这个人在等自己,辉夜忽而意识到这个事实。
“辉夜阿姨终于出来了吗?”
她们之间亲戚关系很复杂,非要较真起来的话,辉夜大概是真妃的叔祖母之类的辈分,以前两人关系冷淡的时候,真妃偶尔会用这个称呼讽刺一下辉夜。
后来两人因为雪之下,关系一路走向冰封坚冰之后,真妃反而再没有这样叫过辉夜。
【四宫】
【四宫辉夜】
变成了那样正式地,坚硬地,冰冷地称呼,
和那样的语气比起来,就连辉夜阿姨都要显得温柔许多了。
真妃双手插在外套口袋里,斜靠在医院里在白天时候没亮起来的路灯上,她现在看上去真是没有一点世家淑女的模样。
“辉夜阿姨也对雪之下告白了吗?”
四宫辉夜瞥了她一眼,没说话。
她还以为这家伙又要借机嘲讽自己,然而却没有。
真妃轻轻说道:“我从很小很小时候,其实就很佩服辉夜阿姨。”
没有等辉夜回应,真妃就自顾自继续道:“在那种家庭里,都能坚持着不崩溃不自暴自弃变成你哥哥们那样的人,我很多时候都在想,如果把我换到你的那种处境的话,或许坚持不了多久就要放弃了吧。”
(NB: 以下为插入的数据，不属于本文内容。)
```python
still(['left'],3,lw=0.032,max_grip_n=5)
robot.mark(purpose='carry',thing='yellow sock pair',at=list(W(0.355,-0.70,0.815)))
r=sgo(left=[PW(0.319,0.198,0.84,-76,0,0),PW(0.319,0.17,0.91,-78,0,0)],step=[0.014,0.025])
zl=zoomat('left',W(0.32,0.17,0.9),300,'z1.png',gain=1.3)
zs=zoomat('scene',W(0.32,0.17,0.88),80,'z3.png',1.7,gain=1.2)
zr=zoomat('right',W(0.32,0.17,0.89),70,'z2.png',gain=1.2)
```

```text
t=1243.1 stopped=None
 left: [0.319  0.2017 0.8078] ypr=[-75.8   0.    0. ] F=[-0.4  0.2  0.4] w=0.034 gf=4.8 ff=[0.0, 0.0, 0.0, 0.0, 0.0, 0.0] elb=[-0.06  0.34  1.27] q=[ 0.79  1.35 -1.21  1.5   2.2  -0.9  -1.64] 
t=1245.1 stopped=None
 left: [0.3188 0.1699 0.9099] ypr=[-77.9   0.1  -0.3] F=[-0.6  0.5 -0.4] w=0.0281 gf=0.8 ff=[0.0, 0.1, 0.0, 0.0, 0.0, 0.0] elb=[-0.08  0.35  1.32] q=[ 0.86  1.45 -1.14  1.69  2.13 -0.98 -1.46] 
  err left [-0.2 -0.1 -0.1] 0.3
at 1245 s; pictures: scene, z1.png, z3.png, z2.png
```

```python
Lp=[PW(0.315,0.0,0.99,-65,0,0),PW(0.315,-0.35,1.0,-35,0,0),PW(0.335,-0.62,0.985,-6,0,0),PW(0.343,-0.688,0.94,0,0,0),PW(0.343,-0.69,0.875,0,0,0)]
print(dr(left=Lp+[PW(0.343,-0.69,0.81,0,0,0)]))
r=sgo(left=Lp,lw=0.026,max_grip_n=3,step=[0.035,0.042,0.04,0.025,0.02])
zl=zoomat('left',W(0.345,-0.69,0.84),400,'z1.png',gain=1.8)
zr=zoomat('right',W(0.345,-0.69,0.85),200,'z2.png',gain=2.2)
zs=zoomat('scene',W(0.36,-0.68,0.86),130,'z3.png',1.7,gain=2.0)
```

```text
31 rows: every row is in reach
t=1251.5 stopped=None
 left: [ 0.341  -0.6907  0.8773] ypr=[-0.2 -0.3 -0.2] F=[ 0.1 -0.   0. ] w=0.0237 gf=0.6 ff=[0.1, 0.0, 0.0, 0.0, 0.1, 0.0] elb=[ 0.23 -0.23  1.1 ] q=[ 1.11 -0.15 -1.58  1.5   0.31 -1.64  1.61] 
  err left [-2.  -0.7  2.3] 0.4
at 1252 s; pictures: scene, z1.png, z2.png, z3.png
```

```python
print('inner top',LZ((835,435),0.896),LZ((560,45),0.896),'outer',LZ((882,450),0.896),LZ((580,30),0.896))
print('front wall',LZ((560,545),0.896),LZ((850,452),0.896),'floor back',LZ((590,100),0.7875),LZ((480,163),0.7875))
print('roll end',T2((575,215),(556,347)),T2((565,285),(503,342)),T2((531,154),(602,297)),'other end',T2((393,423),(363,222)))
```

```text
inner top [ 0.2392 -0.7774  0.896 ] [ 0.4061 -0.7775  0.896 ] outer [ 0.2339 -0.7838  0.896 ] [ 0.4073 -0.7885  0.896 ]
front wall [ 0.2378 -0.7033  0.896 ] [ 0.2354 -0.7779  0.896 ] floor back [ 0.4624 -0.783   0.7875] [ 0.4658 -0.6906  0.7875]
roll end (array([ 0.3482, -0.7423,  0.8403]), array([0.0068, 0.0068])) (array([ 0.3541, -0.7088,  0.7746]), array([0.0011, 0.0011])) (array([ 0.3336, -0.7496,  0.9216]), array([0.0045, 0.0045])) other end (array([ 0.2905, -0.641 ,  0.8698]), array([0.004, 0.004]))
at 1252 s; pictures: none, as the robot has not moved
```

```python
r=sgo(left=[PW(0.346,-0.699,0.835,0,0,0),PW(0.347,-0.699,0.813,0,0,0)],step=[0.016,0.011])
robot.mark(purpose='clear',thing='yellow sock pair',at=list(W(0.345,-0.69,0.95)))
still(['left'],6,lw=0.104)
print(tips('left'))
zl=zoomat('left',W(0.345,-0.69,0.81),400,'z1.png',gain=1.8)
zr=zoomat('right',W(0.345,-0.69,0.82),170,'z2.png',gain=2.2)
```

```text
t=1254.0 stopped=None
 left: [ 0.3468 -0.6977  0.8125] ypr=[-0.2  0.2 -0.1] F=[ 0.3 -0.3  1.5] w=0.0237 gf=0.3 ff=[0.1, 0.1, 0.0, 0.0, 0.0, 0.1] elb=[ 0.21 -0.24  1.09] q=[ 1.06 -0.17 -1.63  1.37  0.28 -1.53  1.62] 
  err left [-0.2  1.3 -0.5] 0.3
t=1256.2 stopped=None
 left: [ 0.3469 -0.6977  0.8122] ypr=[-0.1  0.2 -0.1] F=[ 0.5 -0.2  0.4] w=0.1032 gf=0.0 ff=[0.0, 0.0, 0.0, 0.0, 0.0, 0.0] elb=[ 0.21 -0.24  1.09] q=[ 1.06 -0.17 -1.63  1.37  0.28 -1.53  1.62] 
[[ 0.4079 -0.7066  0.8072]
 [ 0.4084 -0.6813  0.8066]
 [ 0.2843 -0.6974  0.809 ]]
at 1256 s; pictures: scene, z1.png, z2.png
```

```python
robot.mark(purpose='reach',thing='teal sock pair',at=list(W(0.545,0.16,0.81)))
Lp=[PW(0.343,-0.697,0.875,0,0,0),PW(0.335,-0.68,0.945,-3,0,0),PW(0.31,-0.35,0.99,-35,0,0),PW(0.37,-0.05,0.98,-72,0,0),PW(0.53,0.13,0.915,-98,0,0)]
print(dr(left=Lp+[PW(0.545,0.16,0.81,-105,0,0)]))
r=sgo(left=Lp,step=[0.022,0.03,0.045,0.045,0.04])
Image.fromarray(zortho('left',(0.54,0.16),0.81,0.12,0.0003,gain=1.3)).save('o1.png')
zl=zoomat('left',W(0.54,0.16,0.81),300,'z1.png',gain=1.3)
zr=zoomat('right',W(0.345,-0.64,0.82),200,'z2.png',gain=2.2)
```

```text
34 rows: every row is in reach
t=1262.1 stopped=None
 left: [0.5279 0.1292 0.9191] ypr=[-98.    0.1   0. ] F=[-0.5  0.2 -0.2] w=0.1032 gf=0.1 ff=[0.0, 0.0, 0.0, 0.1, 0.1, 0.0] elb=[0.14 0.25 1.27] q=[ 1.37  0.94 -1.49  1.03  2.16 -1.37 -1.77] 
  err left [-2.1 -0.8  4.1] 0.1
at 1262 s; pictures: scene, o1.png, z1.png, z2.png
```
她之所以现在能够成长为今天这种模样,完全是因为无论是父母还是弟弟,一直以来都给予了她全部的温暖和爱。
她知道自己无论何时都会后路,有倚仗。
但是辉夜从来没有那些东西,无论是家庭还是亲人,都只是会给予她恐惧和压迫的东西。
“虽然这样说起来的确有些奇怪……但其实在知道你也喜欢雪之下的时候,我虽然很愤怒,心里却也是松了一口气的。”
辉夜微微皱眉,“你到底想说什么?”
真妃唔了一声,想了想才道:“我不知道自己现在坚持的东西到底是对是错,不知道自己以后会变成什么模样,但是如果有辉夜阿姨和我一起坚持的话,我就会觉得,或许我的确是在坚持的是很正确的事情。”
她走过来,对辉夜伸出自己的拳头。
辉夜花了一秒钟分辨清楚这个人不是想拳打自己,她犹豫了一下,也伸出拳头和真妃碰了碰。
真妃轻轻笑着,“至少在这一点,我要谢谢你,辉夜。”
像是在主动和辉夜讲和,又像是在和那么糟糕的自己终于和解了。